Blasco Ibáñez llegará al mar, “es irrenunciable”

Alfonso Novo: “La división del tripartito pone en riesgo posibles inversiones en el cabanyalVista del barrio del Cabanyal de Valencia

No cabe otra idea para el equipo de Barberá: Blasco Ibáñez llegará hasta el mar a través del Cabanyal. Es un proyecto “irrenunciable”. Es la afirmación que ha sostenido la alcaldesa de Valencia este martes, saliendo al paso de las críticas y posturas contrarias que han continuado dándose esta semana de oposición y vecinos.

Aunque se trata de una lucha antigua, persiste viva por ambas partes, a favor y en contra de la prolongación. Un día después de que la plataforma Salvem y la asociación de vecinos de la zona informaran tras una reunión con el vicealcalde, Alfonso Grau, de que dan por zanjadas las posibilidades de diálogo con el Consistorio y que perseguían, Rita Barberá incide: “el proyecto de El Cabanyal es el aprobado en el Ayuntamiento”. Se trata del Plan Especial de Protección y Reforma Interior (Pepri) del Cabanyal-Canyamelar, y que, por tanto, “la prolongación es irrenunciable”.

Aprovechó la primera edil la presentación del Plan de Telefónica de despliegue de fibra óptica en la Comunitat para retomar la cuestión al ser preguntada por los medios, interesados por el envío de la propuesta al Ministerio de Cultura.

La Comisión Bilateral de Cooperación Administración General del Estado-Generalitat ratificó el acuerdo adoptado en octubre por el Consejo de Ministros, en el que decidió retirar el recurso de inconstitucionalidad presentado por el Ejecutivo central bajo mandato socialista contra el decreto-ley 1/2010 y la Ley 2/2010, que la Generalitat dictó tras la aprobación de la orden de Cultura que paralizó el Pepri y por tanto los derribos previstos en él.

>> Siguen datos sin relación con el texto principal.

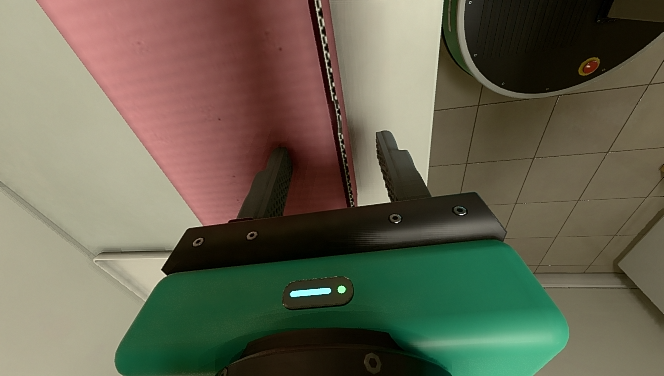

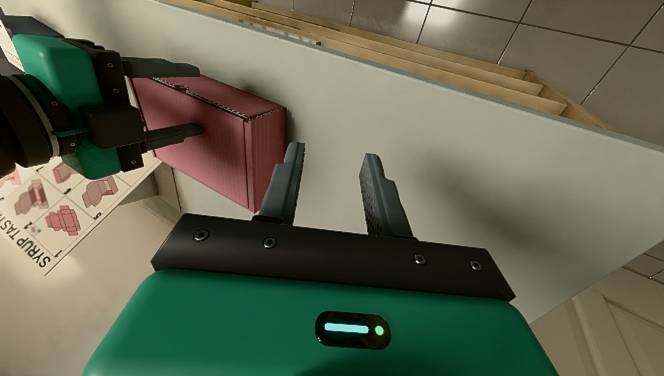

Esta decisión se producía porque, a su vez, la administración autonómica se comprometía a derogar esa ley, con lo que quedaba en vigor la orden ministerial. Entonces, Generalitat y Ayuntamiento acordaron estudiar las fórmulas necesarias para adaptar el Pepri a esa orden garantizando la protección de los valores históricos del Cabanyal.

Barberá ha remarcado que el proyecto del PP ha pasado todos los trámites administrativos, por doce sentencias favorables, nueve del Tribunal Superior de Justicia de la Comunitat Valenciana (TSJCV) y tres del Tribunal Supremo (TS), y que, “en una extralimitación intolerable, el Gobierno anterior decidió suspender con una orden ministerial”.

Barberá sostiene que esa “orden ministerial es perfectamente modificable por una razón fundamental, si una ley aprobada en el Congreso fue modificada por decreto, la ley del Plan Hidrológico Nacional, fíjense ustedes si es posible o no modificar una orden ministerial”. En este sentido, dice, “la prueba es que cada vez que el Gobierno socialista ha llegado, ha cambiado la ley de educación por ejemplo. A ver si un gobierno tiene obligatoriamente que gobernar con alguna norma anterior, no”.

“Por lo tanto, lo que estamos trabajando es en modificar, dentro de la menor alteración posible, esa orden ministerial y se está trabajando con el mismo proyecto”, explicó la alcaldesa.

Por su parte, Joan Calabuig “ha lamentado” como portavoz socialista que  Barberá “mantenga su obstinación por mantener un plan que dos Gobiernos de distinto color político le han ordenado que abandone”. E indicó que el Consejo de Ministros del pasado 31 de octubre “abría un nuevo escenario al dejar claro que la orden ministerial cumplía todos los procedimientos y se enmarcaba dentro de las competencias del Estado, por lo que está plenamente vigente”.

En esta línea, ha pedido a la alcaldesa que “rectifique, deje de paralizar el barrio y hacer sufrir a los vecinos y vecinas. Tiene que acabarse ya la degradación del Cabanyal” y que el equipo de Gobierno “proceda inmediatamente a retirar la circular municipal que paraliza licencias”. Según Calabuig, la solución del barrio “llegará en 13 meses”, confiando en una victoria en las urnas del PSPV.

Por otro lado, el concejal de EU Amadeu Sanchis ha mostrado su “estupefacción ante el resultado de la reunión mantenida entre la Asociación de Vecinos del Cabanyal y la plataforma Salvem el Cabanyal”. Desde su formación, dijo, “entendemos que, precisamente después de tantos años de parálisis del barrio y de tanto polémica que ha derivado en una confrontación de posiciones, lo más razonables es comenzar a restañar heridas a través de un proceso en el que participen la totalidad de los actores implicados”.